“You must be the change you want to see in the world” ~ Gandhi.
Has connection got worse since we became so digitally connected or do we simply need to up-skill to catch the wave of modern tribalism?
It’s difficult to miss the extent of which the world has changed in the past three decades. The exponential growth of technology has created a dynamic shift in every aspect of our everyday lives. How we eat, interact and work has shifted onto a mobile platform from dinner via UberEATS to a corporate employment strategy that involves filters on Snapchat, the world is different.
All of the above has been given a lot of airtime and a lot of consideration around how it impacts us on personal, country and global levels.
How we create, build and interact within community has also experienced exponential change. This change has caused great impact on the individual level that has been the focus of considerable negative coverage.
People feel disconnected. People feel lonely.
The thing is, loneliness is proof that your innate search for connection is still intact. The philosopher Aristotle, in his famous conversations with Plato said that there should be three parts to a loving friendship: Unity, Pleasure and Goodness. These are innate skills we are all equipped with, so the only thing standing between any person and their ability to create deep bonds with another is lack of access to others.
I have thought about this a lot. How it could be, that in a time where we are more connected to more places and people than ever before, the average persons experience of connection has decreased.
People have been saying tribal communities are a thing of the past, but I find myself questioning if this is really true, not to belittle the personal experience of people feeling this, more so to understand if it is that the opportunity to connect has actually increased (as you would expect inline with the advancement of digital connectivity) and we just all missed the how-to on YouTube?
Do we need, as a species; to rewrite the way we think connection is made, in order to open the gates to our new global tribe?
Historically if you connected with someone outside of your direct community, it was dangerous, often resulting in loss of life, so we have some deep wiring that unconsciously drives us to be afraid of reaching out into the unknown. Our wiring needs to untangle from the past and we need to reset our thinking about how and where connection is created.
If you set aside, all of the notions you have for how friendship, real lasting deep connected friendship is created historically, and forget any rules or conditioning you have around where it’s found and just look at the tools you have at your fingertips to create new connections in your life, how would you do it?
How would you search for your tribe?
It’s a question that forces you to look deeply within, past the stuff you do or the job you have or your role in your direct family. It is an asking of self; who am I? What kind of person am I? What am I really passionate about? And how do I find people that I will relate to? What do I admire in others, what am I interested in learning about or being exposed to? What languages, places, subjects or activities are am I interested in?

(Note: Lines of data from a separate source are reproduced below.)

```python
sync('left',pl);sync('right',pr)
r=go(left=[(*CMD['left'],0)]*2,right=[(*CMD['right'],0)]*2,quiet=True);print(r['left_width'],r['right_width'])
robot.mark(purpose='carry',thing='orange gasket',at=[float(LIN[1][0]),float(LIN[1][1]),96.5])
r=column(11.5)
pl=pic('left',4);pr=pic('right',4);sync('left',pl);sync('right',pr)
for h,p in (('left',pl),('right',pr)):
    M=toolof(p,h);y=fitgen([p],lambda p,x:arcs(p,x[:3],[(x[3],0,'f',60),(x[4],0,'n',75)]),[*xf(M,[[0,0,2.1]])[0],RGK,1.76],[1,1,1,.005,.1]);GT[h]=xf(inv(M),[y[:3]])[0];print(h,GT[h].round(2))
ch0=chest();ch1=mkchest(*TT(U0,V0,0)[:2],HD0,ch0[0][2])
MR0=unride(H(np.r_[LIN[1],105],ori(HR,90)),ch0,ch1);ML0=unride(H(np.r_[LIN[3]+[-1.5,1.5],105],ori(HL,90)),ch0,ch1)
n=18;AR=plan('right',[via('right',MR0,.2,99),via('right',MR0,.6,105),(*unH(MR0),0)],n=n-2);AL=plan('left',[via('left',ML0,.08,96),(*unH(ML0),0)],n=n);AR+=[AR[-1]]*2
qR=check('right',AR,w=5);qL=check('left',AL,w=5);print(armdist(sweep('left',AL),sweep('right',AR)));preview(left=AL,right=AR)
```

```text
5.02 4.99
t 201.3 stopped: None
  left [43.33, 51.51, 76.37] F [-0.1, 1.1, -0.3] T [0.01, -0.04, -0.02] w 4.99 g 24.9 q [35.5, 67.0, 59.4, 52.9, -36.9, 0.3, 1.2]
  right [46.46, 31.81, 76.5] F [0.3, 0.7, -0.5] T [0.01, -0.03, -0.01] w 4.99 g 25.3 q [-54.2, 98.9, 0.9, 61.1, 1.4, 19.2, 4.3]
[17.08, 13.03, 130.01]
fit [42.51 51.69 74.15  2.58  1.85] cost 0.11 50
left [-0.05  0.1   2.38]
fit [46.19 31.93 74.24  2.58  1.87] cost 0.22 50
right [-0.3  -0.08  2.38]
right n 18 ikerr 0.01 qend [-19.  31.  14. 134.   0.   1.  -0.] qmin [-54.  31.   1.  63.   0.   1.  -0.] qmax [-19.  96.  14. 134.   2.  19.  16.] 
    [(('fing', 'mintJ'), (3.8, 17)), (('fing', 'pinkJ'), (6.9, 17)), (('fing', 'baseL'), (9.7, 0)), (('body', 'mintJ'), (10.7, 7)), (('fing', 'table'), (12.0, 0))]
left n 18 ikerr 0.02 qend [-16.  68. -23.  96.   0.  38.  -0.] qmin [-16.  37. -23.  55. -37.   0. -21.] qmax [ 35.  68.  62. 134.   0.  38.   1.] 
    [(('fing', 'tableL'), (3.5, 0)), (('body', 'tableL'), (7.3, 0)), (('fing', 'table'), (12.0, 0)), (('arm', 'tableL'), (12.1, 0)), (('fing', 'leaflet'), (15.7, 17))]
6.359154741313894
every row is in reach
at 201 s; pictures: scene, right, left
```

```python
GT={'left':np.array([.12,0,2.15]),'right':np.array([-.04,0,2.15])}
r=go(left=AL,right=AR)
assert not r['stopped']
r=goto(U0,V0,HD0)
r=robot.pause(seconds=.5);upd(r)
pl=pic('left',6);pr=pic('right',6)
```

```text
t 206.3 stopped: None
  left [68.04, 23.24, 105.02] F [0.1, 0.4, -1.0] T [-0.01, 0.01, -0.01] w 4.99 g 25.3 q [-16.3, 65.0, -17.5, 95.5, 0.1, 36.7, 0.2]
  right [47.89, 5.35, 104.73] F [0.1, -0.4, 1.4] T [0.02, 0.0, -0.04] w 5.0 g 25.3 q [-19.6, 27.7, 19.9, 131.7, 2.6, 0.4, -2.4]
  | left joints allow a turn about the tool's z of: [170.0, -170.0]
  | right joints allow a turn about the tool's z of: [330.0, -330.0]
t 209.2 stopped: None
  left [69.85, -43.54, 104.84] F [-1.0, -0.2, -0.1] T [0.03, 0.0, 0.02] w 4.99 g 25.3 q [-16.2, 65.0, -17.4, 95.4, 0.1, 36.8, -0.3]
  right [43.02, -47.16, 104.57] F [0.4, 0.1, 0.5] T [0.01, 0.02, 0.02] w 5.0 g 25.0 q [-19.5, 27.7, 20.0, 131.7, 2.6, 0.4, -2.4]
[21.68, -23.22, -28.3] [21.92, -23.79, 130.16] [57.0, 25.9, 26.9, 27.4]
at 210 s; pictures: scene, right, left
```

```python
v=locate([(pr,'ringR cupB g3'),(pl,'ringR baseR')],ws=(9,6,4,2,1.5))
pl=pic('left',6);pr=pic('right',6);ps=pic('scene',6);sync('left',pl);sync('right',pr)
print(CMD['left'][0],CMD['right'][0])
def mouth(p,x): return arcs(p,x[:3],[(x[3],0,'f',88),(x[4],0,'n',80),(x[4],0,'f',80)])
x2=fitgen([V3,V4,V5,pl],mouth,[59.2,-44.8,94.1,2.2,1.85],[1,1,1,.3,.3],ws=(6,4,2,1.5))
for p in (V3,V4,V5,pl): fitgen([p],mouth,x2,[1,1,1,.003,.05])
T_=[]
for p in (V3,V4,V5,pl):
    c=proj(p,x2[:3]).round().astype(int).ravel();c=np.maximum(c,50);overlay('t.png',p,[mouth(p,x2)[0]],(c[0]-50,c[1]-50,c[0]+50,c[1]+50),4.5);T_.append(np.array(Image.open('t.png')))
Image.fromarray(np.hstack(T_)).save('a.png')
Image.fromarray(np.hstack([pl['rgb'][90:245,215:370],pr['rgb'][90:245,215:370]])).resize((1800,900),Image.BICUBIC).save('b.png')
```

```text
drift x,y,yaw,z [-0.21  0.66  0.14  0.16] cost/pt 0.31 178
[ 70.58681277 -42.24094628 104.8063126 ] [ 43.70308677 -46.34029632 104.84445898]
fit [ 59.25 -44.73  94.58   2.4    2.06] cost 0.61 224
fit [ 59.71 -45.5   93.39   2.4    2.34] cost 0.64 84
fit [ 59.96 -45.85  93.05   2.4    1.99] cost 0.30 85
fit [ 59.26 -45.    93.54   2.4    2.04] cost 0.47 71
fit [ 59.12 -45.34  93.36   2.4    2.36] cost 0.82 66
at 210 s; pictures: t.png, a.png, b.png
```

Well, the chances are, if you set aside a day, just one Sunday even, to search online, on the global platform of connectivity you have at your fingertips, you would probably find groups, conferences, communities and institutions that share your interests. You will probably find them locally, or within your country, but you would also find them globally, in new and exciting places. You even have algorithms that have been specially created and optimised to support your search, and could probably find options that tick many boxes on your tribal wish list.
Perhaps the issue with digital social connection is not that its all “surface level” but that we, the user, are treating it that way and the results are simply a reflection of what we are putting in.
Friendship, the kind that Aristotle spoke about, with unity, pleasure and goodness takes effort. Real life effort. Regardless of where and how they are formed, this rule applies.
You make the connection. Then you do the work. Then it takes time. After all tribal trust was built over generations, not over night, and even with this generational membership every new generation underwent initiation and event to prove commitment to the tribe.
Finding your tribe is not as easy as a click of the button, the click and the button is just the new pathway for you to build and grow with other humans. Creating lasting bonds however is your personal choice and responsibility towards commitment.
Maybe when everyone stops dismissing digital social connection as “just fun” or “not important”, and starts approaching it as you would any other community, asking what are it’s needs, which needs do you personally want to serve and how it can serve you in return.
Ultimately, it comes back to what it always has, how much time, energy and effort are you prepared to put into building connection in your life? And how prepared are you to reach out and be vulnerable to create that connection?
It’s easy to read the Gandhi quote at the top of this and jump to the “change the world” narrative, however I urge you to consider it in another way, a little closer to home, “You must be the change you want to see in the world”, in your world, in your life, with your own personal ability to connect. Be the one to change your view on how, so you can head out into the world and find your tribe.
I like to think of this as a life changing kind of crowd-sourcing…I call it Digital Tribalism.